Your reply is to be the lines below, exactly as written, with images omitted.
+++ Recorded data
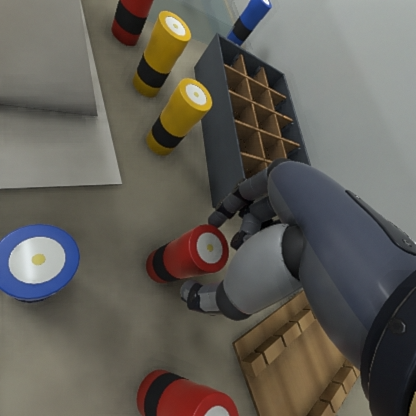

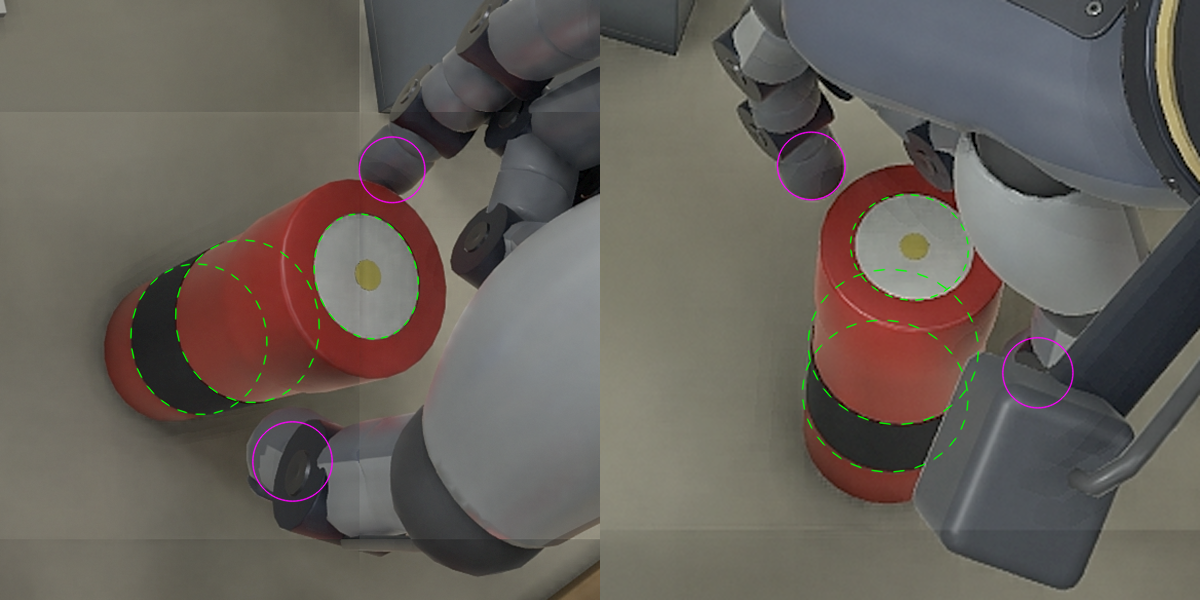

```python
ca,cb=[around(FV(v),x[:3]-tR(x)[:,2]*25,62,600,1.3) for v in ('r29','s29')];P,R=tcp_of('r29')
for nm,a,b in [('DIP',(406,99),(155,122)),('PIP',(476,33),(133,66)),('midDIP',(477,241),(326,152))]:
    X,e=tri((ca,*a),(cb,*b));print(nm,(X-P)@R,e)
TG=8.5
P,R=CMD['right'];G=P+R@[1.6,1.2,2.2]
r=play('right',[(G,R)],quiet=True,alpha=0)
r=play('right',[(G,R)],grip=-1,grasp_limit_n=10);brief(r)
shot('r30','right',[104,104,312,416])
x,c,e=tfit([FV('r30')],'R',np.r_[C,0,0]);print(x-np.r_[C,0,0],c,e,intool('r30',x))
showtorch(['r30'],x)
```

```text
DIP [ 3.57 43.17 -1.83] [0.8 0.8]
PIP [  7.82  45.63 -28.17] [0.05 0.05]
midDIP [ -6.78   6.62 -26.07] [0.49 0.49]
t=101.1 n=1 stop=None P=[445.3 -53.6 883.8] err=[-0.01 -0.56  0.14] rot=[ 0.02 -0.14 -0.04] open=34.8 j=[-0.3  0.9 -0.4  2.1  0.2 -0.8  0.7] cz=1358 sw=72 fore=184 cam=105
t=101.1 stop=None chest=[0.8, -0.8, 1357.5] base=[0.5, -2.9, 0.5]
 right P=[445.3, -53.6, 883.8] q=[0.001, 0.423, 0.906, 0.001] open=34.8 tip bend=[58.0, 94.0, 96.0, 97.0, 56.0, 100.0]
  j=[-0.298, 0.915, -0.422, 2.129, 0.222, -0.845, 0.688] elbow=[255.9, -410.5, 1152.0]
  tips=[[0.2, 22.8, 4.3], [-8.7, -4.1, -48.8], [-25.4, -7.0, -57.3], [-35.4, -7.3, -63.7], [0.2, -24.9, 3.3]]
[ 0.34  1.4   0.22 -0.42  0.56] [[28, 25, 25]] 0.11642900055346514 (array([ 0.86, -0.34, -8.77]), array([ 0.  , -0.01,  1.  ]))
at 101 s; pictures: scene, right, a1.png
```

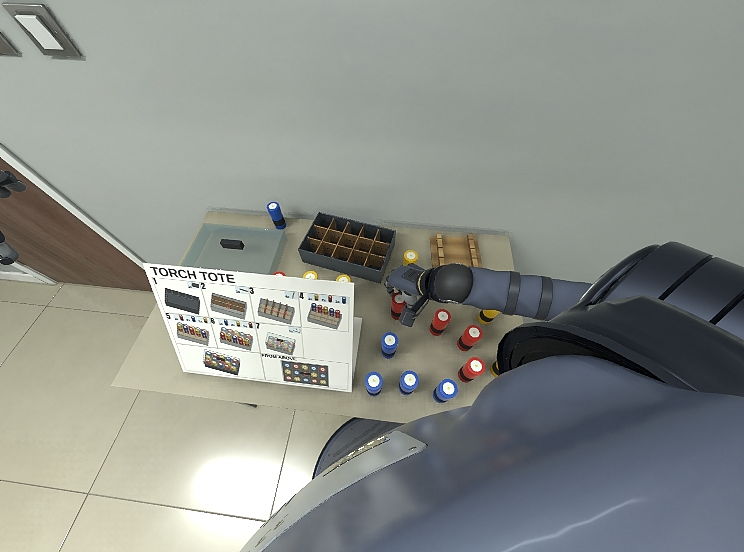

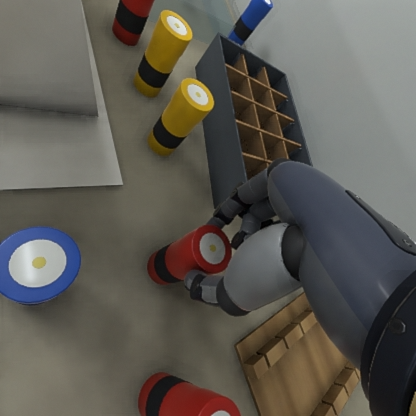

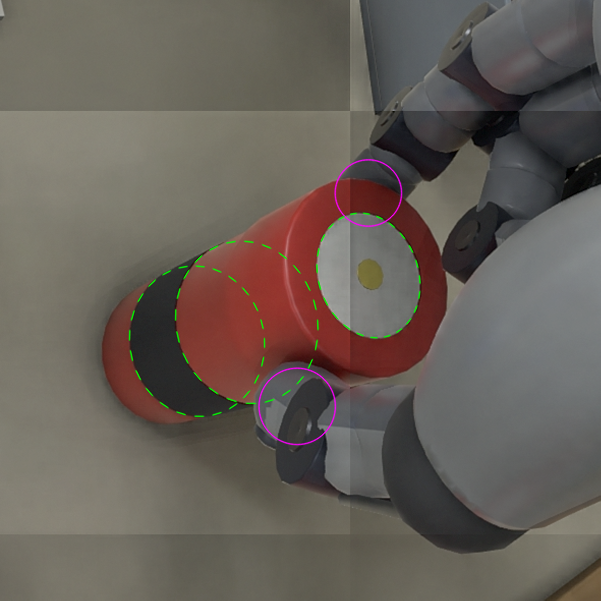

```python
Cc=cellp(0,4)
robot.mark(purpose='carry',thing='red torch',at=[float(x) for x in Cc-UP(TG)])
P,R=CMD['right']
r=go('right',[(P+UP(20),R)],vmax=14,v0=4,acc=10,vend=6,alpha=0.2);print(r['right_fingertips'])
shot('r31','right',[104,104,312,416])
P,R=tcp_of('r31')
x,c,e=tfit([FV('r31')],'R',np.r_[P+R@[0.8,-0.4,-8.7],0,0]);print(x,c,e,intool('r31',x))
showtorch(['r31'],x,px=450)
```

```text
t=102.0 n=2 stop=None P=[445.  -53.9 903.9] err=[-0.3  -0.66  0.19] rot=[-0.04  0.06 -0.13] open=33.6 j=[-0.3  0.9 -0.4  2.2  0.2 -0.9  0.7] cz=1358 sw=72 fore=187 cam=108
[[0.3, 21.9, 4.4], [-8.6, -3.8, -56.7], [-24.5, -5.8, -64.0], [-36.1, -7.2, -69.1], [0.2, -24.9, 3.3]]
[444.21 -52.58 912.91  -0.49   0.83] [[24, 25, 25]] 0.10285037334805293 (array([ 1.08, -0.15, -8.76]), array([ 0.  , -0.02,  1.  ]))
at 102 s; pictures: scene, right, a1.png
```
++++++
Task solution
```python
ca,cb=[around(FV(v),x[:3]-tR(x)[:,2]*25,62,600,1.3) for v in ('r29','s29')];P,R=tcp_of('r29')
for nm,a,b in [('DIP',(406,99),(155,122)),('PIP',(476,33),(133,66)),('midDIP',(477,241),(326,152))]:
    X,e=tri((ca,*a),(cb,*b));print(nm,(X-P)@R,e)
TG=8.5
P,R=CMD['right'];G=P+R@[1.6,1.2,2.2]
r=play('right',[(G,R)],quiet=True,alpha=0)
r=play('right',[(G,R)],grip=-1,grasp_limit_n=10);brief(r)
shot('r30','right',[104,104,312,416])
x,c,e=tfit([FV('r30')],'R',np.r_[C,0,0]);print(x-np.r_[C,0,0],c,e,intool('r30',x))
showtorch(['r30'],x)
```

```text
DIP [ 3.57 43.17 -1.83] [0.8 0.8]
PIP [  7.82  45.63 -28.17] [0.05 0.05]
midDIP [ -6.78   6.62 -26.07] [0.49 0.49]
t=101.1 n=1 stop=None P=[445.3 -53.6 883.8] err=[-0.01 -0.56  0.14] rot=[ 0.02 -0.14 -0.04] open=34.8 j=[-0.3  0.9 -0.4  2.1  0.2 -0.8  0.7] cz=1358 sw=72 fore=184 cam=105
t=101.1 stop=None chest=[0.8, -0.8, 1357.5] base=[0.5, -2.9, 0.5]
 right P=[445.3, -53.6, 883.8] q=[0.001, 0.423, 0.906, 0.001] open=34.8 tip bend=[58.0, 94.0, 96.0, 97.0, 56.0, 100.0]
  j=[-0.298, 0.915, -0.422, 2.129, 0.222, -0.845, 0.688] elbow=[255.9, -410.5, 1152.0]
  tips=[[0.2, 22.8, 4.3], [-8.7, -4.1, -48.8], [-25.4, -7.0, -57.3], [-35.4, -7.3, -63.7], [0.2, -24.9, 3.3]]
[ 0.34  1.4   0.22 -0.42  0.56] [[28, 25, 25]] 0.11642900055346514 (array([ 0.86, -0.34, -8.77]), array([ 0.  , -0.01,  1.  ]))
at 101 s; pictures: scene, right, a1.png
```




```python
Cc=cellp(0,4)
robot.mark(purpose='carry',thing='red torch',at=[float(x) for x in Cc-UP(TG)])
P,R=CMD['right']
r=go('right',[(P+UP(20),R)],vmax=14,v0=4,acc=10,vend=6,alpha=0.2);print(r['right_fingertips'])
shot('r31','right',[104,104,312,416])
P,R=tcp_of('r31')
x,c,e=tfit([FV('r31')],'R',np.r_[P+R@[0.8,-0.4,-8.7],0,0]);print(x,c,e,intool('r31',x))
showtorch(['r31'],x,px=450)
```

```text
t=102.0 n=2 stop=None P=[445.  -53.9 903.9] err=[-0.3  -0.66  0.19] rot=[-0.04  0.06 -0.13] open=33.6 j=[-0.3  0.9 -0.4  2.2  0.2 -0.9  0.7] cz=1358 sw=72 fore=187 cam=108
[[0.3, 21.9, 4.4], [-8.6, -3.8, -56.7], [-24.5, -5.8, -64.0], [-36.1, -7.2, -69.1], [0.2, -24.9, 3.3]]
[444.21 -52.58 912.91  -0.49   0.83] [[24, 25, 25]] 0.10285037334805293 (array([ 1.08, -0.15, -8.76]), array([ 0.  , -0.02,  1.  ]))
at 102 s; pictures: scene, right, a1.png
```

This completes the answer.